Well-known professors

  • Christian Eckert (1874–1952), successor to the founding director and later first rector of the university
  • The most famous lecturer at the university was Eugen Schmalenbach (1873–1955), who immediately after completing his studies at the Leipzig Graduate School and subsequent postgraduate studies in economics at the university there, worked as a private lecturer in Cologne from 1902 and as a professor from 1906. He is considered the father of business administration
  • Julius Hirsch (1882–1961) completed his habilitation here in 1911 and became the first professor of private business studies / Bwl of Jewish faith in Germany
  • Otto Wilhelm Thomé (1840–1925), rector of the commercial college and botanist
  • Alfred Ludwig Wieruszowski (1857–1945), lawyer at the Cologne Higher Regional Court and professor at the University of Cologne , since 1909 lecturer at the commercial college
  • Leopold von Wiese (1876–1969), 1915 professor of economics and 1919 first professor of sociology in Germany at the university

Well-known graduates

  • Robert Debes (1878–1962), Rector of the University of St. Gallen
  • Fritz Terhalle (1889–1962), economist, professor in Hamburg and Munich
  • Oskar Sillén (1883–1965), professor of business administration at the Stockholm School of Economics and founder of the field of auditing there
  • Wilhelm Sollmann (1881–1951), journalist and SPD politician, professor in the USA
  • Friedrich Flick (1883–1972), economist, entrepreneur, Minister of Defense Economics and convicted war criminal

Footnotes

  1. ^ Matthias Weber : The Old University of Cologne. (= Rheinische Kunststätten , issue 269.) Cologne 1982, p. 7.
  2. ^ Friedrich Carl Heimann : The commercial college in Cologne on the Rhine.

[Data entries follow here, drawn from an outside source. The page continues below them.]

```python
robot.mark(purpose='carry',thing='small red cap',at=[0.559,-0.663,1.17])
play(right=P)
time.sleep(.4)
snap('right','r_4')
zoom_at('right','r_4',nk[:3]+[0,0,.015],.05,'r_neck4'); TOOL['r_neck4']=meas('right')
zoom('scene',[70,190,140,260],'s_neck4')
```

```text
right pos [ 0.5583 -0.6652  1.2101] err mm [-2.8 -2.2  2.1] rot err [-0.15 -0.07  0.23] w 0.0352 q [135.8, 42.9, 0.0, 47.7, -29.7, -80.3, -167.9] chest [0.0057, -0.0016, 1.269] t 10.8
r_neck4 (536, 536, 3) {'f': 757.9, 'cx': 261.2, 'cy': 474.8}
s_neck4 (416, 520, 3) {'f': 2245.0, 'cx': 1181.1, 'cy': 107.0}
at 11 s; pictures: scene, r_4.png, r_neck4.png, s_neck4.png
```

In: Zentralblatt der Bauverwaltung , Volume 28, 1908, No. 55 (from July 11, 1908) ( online ), pp. 370–374.
  3. ^ Directory of members October 1906. German Colonial Society, Cologne Department, pp. 4–9 , accessed on January 22, 2014 (German).
  4. ^ Faculty of Economics and Social Sciences in Faculty Weeks, 600 Years of Cologne University , p. 4
  5. ^ Matthias Weber : The Old University of Cologne , Rheinische Kunststätten series , issue 269, Cologne 1982, p. 9f
  6. ^ Description of construction and history in the picture book Cologne

literature

  • Hermann Kellenbenz : The Cologne Commercial College. In: The University of Cologne 1919–1969. Basel 1969.
  • Heike Franz: Between the market and the profession. Business economist in Germany in the field of tension between the educated and economic middle class (1900–1945). Vandenhoeck & Ruprecht, Göttingen 1998. (at the same time dissertation, Bielefeld 1996/1997) - especially section 3 Establishment and development of commercial colleges , p. 43 ff. ( Preview on Google books )
  • Sabine Eichler: Südstadtgeschichte (s). Claudiusstrasse 1 - "just" a building at the Römerpark? In: Yearbook of the Cologne History Association 80 (2010), pp. 123–148.